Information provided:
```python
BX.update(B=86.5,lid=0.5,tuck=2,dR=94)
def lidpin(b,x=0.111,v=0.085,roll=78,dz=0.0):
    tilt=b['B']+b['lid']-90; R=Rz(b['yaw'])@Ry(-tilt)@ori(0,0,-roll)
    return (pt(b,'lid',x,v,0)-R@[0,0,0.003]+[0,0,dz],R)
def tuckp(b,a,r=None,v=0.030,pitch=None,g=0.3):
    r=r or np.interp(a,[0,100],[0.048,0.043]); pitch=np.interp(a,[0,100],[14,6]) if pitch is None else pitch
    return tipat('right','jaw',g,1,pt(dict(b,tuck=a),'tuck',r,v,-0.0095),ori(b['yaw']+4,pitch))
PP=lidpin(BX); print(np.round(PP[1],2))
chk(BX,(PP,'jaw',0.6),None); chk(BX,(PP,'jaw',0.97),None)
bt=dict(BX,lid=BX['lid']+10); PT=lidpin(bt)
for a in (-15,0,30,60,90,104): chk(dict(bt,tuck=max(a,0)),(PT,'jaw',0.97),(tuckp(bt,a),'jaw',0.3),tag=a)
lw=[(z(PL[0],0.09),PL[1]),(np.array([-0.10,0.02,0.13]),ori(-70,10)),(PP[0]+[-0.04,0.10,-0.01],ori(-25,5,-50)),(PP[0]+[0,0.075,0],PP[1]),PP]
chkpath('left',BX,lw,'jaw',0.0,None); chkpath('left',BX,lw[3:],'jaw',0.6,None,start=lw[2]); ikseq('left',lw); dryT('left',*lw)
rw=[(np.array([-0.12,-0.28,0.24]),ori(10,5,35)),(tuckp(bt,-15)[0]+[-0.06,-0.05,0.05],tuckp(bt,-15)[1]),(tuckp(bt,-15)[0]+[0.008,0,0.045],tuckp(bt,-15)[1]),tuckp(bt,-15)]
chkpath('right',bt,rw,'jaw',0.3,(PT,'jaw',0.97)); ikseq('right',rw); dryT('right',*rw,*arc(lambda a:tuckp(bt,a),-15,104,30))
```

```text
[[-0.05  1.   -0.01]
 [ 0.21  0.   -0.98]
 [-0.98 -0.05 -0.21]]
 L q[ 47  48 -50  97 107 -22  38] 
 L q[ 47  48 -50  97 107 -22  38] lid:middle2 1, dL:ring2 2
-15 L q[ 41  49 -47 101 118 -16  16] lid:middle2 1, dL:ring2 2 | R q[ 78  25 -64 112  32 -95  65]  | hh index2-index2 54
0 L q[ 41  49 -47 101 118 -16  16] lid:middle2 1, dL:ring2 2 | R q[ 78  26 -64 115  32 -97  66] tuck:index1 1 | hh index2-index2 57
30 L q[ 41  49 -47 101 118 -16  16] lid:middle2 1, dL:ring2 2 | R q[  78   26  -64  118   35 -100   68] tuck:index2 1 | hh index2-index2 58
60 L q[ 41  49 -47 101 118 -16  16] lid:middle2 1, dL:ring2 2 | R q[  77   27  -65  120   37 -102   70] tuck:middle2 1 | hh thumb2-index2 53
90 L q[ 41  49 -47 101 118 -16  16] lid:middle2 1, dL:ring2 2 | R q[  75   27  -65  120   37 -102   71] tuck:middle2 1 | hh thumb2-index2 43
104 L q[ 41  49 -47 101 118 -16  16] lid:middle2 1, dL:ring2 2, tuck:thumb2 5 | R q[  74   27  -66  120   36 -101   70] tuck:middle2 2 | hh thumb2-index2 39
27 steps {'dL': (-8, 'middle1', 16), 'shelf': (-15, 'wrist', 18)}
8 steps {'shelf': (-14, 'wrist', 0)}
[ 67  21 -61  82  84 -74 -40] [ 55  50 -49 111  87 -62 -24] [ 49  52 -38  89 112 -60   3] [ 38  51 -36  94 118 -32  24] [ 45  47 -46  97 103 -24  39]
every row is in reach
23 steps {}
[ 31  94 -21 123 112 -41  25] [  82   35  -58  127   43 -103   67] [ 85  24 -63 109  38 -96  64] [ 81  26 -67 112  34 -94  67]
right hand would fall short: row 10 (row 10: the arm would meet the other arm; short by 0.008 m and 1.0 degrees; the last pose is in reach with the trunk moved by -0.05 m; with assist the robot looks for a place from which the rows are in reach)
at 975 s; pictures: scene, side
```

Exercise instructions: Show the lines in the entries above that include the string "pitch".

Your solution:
def tuckp(b,a,r=None,v=0.030,pitch=None,g=0.3):
    r=r or np.interp(a,[0,100],[0.048,0.043]); pitch=np.interp(a,[0,100],[14,6]) if pitch is None else pitch
    return tipat('right','jaw',g,1,pt(dict(b,tuck=a),'tuck',r,v,-0.0095),ori(b['yaw']+4,pitch))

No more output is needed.